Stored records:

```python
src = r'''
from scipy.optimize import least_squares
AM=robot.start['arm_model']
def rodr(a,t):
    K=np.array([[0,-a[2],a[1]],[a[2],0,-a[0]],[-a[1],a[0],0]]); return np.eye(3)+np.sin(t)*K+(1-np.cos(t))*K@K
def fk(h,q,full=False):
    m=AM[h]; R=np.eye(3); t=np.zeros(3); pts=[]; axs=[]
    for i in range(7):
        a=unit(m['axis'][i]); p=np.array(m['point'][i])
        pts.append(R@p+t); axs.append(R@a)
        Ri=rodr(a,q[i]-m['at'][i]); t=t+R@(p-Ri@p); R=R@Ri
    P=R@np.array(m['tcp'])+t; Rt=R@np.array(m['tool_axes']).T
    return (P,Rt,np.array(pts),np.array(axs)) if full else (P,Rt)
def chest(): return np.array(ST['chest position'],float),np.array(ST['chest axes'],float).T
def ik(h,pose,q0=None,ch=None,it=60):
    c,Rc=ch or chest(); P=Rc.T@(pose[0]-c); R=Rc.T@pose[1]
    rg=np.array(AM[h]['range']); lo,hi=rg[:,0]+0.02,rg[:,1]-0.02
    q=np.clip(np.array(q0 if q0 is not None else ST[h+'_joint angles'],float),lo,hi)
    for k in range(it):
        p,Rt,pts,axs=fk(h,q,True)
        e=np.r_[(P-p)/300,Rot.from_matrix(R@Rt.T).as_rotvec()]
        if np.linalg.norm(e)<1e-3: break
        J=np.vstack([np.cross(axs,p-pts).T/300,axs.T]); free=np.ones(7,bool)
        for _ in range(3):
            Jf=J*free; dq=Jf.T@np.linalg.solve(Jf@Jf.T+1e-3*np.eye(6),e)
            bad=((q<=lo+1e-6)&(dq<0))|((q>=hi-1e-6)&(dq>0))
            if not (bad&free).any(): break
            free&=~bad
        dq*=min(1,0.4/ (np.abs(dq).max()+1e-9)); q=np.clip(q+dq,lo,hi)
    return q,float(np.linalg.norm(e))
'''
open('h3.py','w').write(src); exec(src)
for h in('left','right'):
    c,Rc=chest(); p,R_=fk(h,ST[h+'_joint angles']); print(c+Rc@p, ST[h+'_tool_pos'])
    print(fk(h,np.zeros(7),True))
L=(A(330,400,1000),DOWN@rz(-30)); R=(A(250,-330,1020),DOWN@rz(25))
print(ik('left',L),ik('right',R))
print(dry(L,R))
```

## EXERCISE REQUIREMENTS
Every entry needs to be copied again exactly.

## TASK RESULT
```python
src = r'''
from scipy.optimize import least_squares
AM=robot.start['arm_model']
def rodr(a,t):
    K=np.array([[0,-a[2],a[1]],[a[2],0,-a[0]],[-a[1],a[0],0]]); return np.eye(3)+np.sin(t)*K+(1-np.cos(t))*K@K
def fk(h,q,full=False):
    m=AM[h]; R=np.eye(3); t=np.zeros(3); pts=[]; axs=[]
    for i in range(7):
        a=unit(m['axis'][i]); p=np.array(m['point'][i])
        pts.append(R@p+t); axs.append(R@a)
        Ri=rodr(a,q[i]-m['at'][i]); t=t+R@(p-Ri@p); R=R@Ri
    P=R@np.array(m['tcp'])+t; Rt=R@np.array(m['tool_axes']).T
    return (P,Rt,np.array(pts),np.array(axs)) if full else (P,Rt)
def chest(): return np.array(ST['chest position'],float),np.array(ST['chest axes'],float).T
def ik(h,pose,q0=None,ch=None,it=60):
    c,Rc=ch or chest(); P=Rc.T@(pose[0]-c); R=Rc.T@pose[1]
    rg=np.array(AM[h]['range']); lo,hi=rg[:,0]+0.02,rg[:,1]-0.02
    q=np.clip(np.array(q0 if q0 is not None else ST[h+'_joint angles'],float),lo,hi)
    for k in range(it):
        p,Rt,pts,axs=fk(h,q,True)
        e=np.r_[(P-p)/300,Rot.from_matrix(R@Rt.T).as_rotvec()]
        if np.linalg.norm(e)<1e-3: break
        J=np.vstack([np.cross(axs,p-pts).T/300,axs.T]); free=np.ones(7,bool)
        for _ in range(3):
            Jf=J*free; dq=Jf.T@np.linalg.solve(Jf@Jf.T+1e-3*np.eye(6),e)
            bad=((q<=lo+1e-6)&(dq<0))|((q>=hi-1e-6)&(dq>0))
            if not (bad&free).any(): break
            free&=~bad
        dq*=min(1,0.4/ (np.abs(dq).max()+1e-9)); q=np.clip(q+dq,lo,hi)
    return q,float(np.linalg.norm(e))
'''
open('h3.py','w').write(src); exec(src)
for h in('left','right'):
    c,Rc=chest(); p,R_=fk(h,ST[h+'_joint angles']); print(c+Rc@p, ST[h+'_tool_pos'])
    print(fk(h,np.zeros(7),True))
L=(A(330,400,1000),DOWN@rz(-30)); R=(A(250,-330,1020),DOWN@rz(25))
print(ik('left',L),ik('right',R))
print(dry(L,R))
```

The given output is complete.